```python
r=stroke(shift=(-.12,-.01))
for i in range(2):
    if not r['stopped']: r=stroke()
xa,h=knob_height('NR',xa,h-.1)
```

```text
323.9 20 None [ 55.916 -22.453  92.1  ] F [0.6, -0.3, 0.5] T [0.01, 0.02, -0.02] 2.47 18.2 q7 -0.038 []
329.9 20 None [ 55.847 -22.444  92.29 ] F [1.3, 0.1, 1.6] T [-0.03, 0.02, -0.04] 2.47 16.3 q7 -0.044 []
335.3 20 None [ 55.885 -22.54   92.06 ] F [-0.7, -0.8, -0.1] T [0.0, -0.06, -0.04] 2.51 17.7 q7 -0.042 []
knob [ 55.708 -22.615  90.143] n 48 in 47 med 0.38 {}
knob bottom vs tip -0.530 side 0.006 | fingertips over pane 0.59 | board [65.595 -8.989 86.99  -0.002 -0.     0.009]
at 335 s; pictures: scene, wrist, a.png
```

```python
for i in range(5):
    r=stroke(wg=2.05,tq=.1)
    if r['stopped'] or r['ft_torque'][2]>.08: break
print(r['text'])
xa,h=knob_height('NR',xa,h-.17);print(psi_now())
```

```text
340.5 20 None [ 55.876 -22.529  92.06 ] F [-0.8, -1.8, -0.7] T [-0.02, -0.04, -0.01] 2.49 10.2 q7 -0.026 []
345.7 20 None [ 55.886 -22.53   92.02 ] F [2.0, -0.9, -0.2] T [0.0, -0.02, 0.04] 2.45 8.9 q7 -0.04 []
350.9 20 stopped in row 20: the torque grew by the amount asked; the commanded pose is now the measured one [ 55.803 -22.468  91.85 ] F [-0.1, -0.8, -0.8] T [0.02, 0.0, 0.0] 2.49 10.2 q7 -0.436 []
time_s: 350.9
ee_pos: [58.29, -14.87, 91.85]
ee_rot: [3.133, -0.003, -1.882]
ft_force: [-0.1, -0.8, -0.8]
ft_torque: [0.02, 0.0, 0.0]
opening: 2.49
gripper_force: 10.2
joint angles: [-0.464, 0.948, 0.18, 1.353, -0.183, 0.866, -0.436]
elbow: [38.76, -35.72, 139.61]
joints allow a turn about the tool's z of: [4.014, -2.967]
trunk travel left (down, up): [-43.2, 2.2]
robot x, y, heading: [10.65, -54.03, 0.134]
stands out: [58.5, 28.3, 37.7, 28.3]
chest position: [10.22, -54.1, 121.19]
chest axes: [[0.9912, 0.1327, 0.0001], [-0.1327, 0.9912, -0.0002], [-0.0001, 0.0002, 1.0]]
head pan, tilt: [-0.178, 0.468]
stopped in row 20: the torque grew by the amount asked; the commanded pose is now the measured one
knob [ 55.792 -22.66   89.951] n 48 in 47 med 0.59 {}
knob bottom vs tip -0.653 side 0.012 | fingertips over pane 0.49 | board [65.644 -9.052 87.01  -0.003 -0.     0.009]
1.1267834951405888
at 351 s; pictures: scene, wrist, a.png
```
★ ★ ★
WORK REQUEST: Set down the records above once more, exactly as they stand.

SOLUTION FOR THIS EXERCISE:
```python
r=stroke(shift=(-.12,-.01))
for i in range(2):
    if not r['stopped']: r=stroke()
xa,h=knob_height('NR',xa,h-.1)
```

```text
323.9 20 None [ 55.916 -22.453  92.1  ] F [0.6, -0.3, 0.5] T [0.01, 0.02, -0.02] 2.47 18.2 q7 -0.038 []
329.9 20 None [ 55.847 -22.444  92.29 ] F [1.3, 0.1, 1.6] T [-0.03, 0.02, -0.04] 2.47 16.3 q7 -0.044 []
335.3 20 None [ 55.885 -22.54   92.06 ] F [-0.7, -0.8, -0.1] T [0.0, -0.06, -0.04] 2.51 17.7 q7 -0.042 []
knob [ 55.708 -22.615  90.143] n 48 in 47 med 0.38 {}
knob bottom vs tip -0.530 side 0.006 | fingertips over pane 0.59 | board [65.595 -8.989 86.99  -0.002 -0.     0.009]
at 335 s; pictures: scene, wrist, a.png
```

```python
for i in range(5):
    r=stroke(wg=2.05,tq=.1)
    if r['stopped'] or r['ft_torque'][2]>.08: break
print(r['text'])
xa,h=knob_height('NR',xa,h-.17);print(psi_now())
```

```text
340.5 20 None [ 55.876 -22.529  92.06 ] F [-0.8, -1.8, -0.7] T [-0.02, -0.04, -0.01] 2.49 10.2 q7 -0.026 []
345.7 20 None [ 55.886 -22.53   92.02 ] F [2.0, -0.9, -0.2] T [0.0, -0.02, 0.04] 2.45 8.9 q7 -0.04 []
350.9 20 stopped in row 20: the torque grew by the amount asked; the commanded pose is now the measured one [ 55.803 -22.468  91.85 ] F [-0.1, -0.8, -0.8] T [0.02, 0.0, 0.0] 2.49 10.2 q7 -0.436 []
time_s: 350.9
ee_pos: [58.29, -14.87, 91.85]
ee_rot: [3.133, -0.003, -1.882]
ft_force: [-0.1, -0.8, -0.8]
ft_torque: [0.02, 0.0, 0.0]
opening: 2.49
gripper_force: 10.2
joint angles: [-0.464, 0.948, 0.18, 1.353, -0.183, 0.866, -0.436]
elbow: [38.76, -35.72, 139.61]
joints allow a turn about the tool's z of: [4.014, -2.967]
trunk travel left (down, up): [-43.2, 2.2]
robot x, y, heading: [10.65, -54.03, 0.134]
stands out: [58.5, 28.3, 37.7, 28.3]
chest position: [10.22, -54.1, 121.19]
chest axes: [[0.9912, 0.1327, 0.0001], [-0.1327, 0.9912, -0.0002], [-0.0001, 0.0002, 1.0]]
head pan, tilt: [-0.178, 0.468]
stopped in row 20: the torque grew by the amount asked; the commanded pose is now the measured one
knob [ 55.792 -22.66   89.951] n 48 in 47 med 0.59 {}
knob bottom vs tip -0.653 side 0.012 | fingertips over pane 0.49 | board [65.644 -9.052 87.01  -0.003 -0.     0.009]
1.1267834951405888
at 351 s; pictures: scene, wrist, a.png
```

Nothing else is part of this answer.